И ничего тут уже не попишешь. Человек уже давно не видит и не слышит себя в собственном доме, среди травы, воды и леса. Наедине с птицей, зверем, грибом и собственной совестью. Не виртуальных, интернетно-компьютерных, а во плоти и крови, хотя, как ему кажется по его убогости, неодушевленных. Тут он, может, и прав. Забыли, как это смотреть в самих себя, в глаза своей души, не поганя ее. Потому она сегодня такая и неприкаянная, поверженная и поврежденная. Нет ей покоя. Ушло то, с чем приходили и уходили наши деды и прадеды. О чем догадывались еще наши родители. А мы…
Поэтому многие из нас длящимися бесконечно и уныло ночами не могут сомкнуть глаз. Блуждают и бродят по переулкам, тупикам и мусорницам своей растревоженной, но так и не пришедшей в сознание памяти. Я знаю эту пытку, когда она подуступает, начинает мерцать, щемить и сукровично кровоточить. Я прошел через этот непроглядный мрак и опустошение. Неспособность ни на забытье, ни на мысль. Самосожжение. Сжигание божьего, человечьего и даже звериного. Человек в пустыне. И пустыня в человеке.
Было, было такое со мной. Избавился от помрачения, вспомнив непомерную тяжесть и такую же легкость детства. Легкость и ласку погожих и непогожих дней, дождя и солнца, под которыми так быстро и русо отрастали волосы на голове, заживали все болячки-вавки, стоило только дунуть на них, подставить ветру и сказать: уже не болит. И действительно — не болело. Вспомнил все, что таил в себе, с чем не расстаюсь и сегодня: жестокость, без которой нет детства, и его милосердие, без которого мы не способны вырасти людьми. И тихое ночное сожаление, может, и о глупой, но незамутненно искренной святости, к которой хотелось если не вернуться, то хотя бы приблизиться сохраненным во мне обжигающим стыдом былой щемящей чистоты.

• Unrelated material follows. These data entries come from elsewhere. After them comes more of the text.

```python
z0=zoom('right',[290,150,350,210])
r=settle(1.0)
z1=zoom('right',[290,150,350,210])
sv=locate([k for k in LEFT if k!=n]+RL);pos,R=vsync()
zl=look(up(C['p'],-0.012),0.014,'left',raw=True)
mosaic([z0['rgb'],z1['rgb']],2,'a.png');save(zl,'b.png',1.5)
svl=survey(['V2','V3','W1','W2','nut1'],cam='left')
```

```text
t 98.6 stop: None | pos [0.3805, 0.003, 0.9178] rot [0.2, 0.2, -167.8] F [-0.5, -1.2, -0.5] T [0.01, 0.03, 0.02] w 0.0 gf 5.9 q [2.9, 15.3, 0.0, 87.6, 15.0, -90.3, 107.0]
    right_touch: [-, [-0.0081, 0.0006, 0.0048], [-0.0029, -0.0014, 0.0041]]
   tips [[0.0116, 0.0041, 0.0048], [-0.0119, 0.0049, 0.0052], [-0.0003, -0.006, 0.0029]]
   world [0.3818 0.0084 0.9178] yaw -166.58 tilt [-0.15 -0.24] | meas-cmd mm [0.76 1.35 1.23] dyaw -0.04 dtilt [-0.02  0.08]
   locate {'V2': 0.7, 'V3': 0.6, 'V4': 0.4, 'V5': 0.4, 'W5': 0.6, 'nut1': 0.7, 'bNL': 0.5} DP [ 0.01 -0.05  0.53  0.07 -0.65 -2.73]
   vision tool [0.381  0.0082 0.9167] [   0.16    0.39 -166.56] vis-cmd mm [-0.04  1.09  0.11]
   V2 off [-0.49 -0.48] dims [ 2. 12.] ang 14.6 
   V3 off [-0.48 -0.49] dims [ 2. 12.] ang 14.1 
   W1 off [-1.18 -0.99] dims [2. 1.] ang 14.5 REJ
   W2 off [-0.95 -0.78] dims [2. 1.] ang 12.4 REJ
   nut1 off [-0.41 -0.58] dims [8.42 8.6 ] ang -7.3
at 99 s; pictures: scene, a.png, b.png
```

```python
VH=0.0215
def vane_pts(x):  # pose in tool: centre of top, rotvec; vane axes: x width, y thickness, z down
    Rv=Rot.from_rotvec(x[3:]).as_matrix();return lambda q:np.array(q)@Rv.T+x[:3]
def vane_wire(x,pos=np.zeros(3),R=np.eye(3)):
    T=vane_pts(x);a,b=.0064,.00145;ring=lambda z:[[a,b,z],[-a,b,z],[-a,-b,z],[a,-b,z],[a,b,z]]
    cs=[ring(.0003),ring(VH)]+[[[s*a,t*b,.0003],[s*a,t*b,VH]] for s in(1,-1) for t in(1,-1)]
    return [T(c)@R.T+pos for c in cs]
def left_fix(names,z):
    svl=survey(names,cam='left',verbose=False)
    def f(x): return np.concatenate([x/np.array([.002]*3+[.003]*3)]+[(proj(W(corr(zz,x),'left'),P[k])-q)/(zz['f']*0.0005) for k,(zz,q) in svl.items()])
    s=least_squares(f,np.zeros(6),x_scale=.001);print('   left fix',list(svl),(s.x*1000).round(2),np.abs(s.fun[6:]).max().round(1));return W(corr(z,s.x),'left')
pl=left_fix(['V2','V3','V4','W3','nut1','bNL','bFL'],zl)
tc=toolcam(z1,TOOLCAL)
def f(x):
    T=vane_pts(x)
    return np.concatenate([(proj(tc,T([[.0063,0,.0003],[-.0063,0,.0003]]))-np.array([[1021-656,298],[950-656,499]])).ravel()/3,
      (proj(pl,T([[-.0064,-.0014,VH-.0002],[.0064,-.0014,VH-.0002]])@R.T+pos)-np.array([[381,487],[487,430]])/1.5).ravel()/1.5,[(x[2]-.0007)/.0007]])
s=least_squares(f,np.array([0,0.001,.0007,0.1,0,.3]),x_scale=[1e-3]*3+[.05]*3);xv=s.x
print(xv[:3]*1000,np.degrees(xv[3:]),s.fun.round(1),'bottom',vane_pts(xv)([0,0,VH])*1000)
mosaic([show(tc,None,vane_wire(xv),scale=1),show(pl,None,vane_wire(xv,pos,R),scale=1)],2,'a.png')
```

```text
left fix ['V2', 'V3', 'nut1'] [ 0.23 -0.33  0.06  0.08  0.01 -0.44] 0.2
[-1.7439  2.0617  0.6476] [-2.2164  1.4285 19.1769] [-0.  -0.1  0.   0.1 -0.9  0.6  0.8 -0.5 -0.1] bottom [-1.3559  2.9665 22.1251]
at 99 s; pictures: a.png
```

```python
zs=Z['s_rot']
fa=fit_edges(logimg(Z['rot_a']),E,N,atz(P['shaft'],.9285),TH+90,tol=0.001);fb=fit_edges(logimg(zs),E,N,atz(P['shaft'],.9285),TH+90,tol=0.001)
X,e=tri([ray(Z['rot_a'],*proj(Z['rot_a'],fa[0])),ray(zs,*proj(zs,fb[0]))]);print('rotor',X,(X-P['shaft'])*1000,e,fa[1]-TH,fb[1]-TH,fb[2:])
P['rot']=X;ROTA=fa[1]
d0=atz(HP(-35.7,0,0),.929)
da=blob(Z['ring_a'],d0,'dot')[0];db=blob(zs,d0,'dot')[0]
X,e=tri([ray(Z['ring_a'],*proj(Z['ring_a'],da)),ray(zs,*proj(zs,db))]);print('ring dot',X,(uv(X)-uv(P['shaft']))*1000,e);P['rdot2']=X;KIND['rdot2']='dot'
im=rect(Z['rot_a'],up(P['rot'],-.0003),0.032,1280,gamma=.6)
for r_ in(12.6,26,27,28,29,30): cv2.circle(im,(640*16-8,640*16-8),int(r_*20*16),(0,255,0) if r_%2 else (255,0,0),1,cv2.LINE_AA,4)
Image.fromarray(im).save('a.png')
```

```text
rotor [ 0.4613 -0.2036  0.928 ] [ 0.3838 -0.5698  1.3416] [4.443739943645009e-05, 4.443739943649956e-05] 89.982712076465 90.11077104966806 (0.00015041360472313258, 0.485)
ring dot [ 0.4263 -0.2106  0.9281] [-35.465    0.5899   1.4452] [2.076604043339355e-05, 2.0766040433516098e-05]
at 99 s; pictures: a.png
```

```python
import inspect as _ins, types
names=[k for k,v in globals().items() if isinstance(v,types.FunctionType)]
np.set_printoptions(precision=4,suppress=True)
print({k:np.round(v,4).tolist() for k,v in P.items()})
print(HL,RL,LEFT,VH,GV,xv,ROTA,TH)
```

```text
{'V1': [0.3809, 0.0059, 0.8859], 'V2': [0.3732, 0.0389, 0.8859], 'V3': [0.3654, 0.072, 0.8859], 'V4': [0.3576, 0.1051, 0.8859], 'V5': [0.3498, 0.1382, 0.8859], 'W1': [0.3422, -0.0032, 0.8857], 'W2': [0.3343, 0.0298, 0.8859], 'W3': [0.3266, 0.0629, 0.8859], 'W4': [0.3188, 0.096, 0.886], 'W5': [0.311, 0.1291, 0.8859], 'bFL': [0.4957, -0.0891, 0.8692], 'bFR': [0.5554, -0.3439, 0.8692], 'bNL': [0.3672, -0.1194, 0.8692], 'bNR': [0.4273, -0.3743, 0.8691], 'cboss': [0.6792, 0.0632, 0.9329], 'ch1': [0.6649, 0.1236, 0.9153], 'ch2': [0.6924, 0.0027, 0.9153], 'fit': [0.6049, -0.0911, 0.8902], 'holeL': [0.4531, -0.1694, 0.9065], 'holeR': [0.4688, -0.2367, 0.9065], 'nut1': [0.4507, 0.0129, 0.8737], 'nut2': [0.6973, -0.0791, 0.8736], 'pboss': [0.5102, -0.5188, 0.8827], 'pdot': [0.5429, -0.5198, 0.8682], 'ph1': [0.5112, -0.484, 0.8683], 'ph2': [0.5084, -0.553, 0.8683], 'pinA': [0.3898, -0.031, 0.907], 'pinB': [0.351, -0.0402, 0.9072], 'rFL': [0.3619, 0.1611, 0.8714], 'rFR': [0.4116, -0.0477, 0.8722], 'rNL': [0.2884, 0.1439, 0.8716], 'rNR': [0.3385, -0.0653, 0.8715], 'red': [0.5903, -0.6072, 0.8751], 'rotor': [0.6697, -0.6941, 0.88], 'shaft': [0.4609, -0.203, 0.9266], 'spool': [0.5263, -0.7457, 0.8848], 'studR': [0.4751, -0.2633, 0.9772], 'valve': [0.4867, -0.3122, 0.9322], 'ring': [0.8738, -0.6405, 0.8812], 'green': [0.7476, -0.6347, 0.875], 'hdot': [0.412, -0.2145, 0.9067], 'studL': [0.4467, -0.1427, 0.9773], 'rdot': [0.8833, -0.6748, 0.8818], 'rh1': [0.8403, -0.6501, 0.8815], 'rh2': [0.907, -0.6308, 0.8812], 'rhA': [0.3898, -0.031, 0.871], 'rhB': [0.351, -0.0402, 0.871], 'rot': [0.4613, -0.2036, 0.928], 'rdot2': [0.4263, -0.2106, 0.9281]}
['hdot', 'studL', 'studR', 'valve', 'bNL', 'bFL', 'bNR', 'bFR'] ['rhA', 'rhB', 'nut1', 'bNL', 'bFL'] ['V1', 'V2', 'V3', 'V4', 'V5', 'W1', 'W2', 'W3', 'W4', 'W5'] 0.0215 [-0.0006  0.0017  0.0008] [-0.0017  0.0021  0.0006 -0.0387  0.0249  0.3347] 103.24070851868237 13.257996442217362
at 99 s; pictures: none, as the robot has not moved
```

Это позволило мне остаться самим собой и близким ко всему сущему на земле — к дереву, воде, небу. Я един с ручьями, реками, озерами, с прозрачнопестрой синью стрекоз над ними, с обжигающей белизной лилий в заводях, с исповедальным шумом и тишью боров и дубров, с молчаливыми свидетелями вечности — курганами, со скрытым в них белее белого песка моря Геродота. С напевами жалейки и гуслей, одолженными на лето у ромашек, васильков и полыни в игрищах спелого щедрого лета, в полную силу осиянного светом солнца, луны и звезд. Звезды не только на небе — они остывают от своего же жара, космического холода и сглаза в колодцах, ямах, вирах, укрощенных за день-век водах тех же рек, озер, и даже в одноглазых дуплах вечевых дубов.
И все это далеко и рядом. Обманчиво и подлинно. Во мне и за призрачной далью горизонтов. Ярко органно-звучно, мощно, так что временами трудно и выдержать прищуренному глазу, более привычному поклоняться рукотворной и порожней пустосвятости. А сию минуту подсознательно плененному буйством возрождения или таинством рождения не самого ли себя. Сотворения восставшей обновленной вечности. И все это уже ведомо. Все это уже однажды было. Пережито. А сейчас стронуто, сдвинуто возвращением твоего же прошлого, что так долго чахло почти в преисподней предмогильного ожидания похорон или рождения. Сакрального мгновения.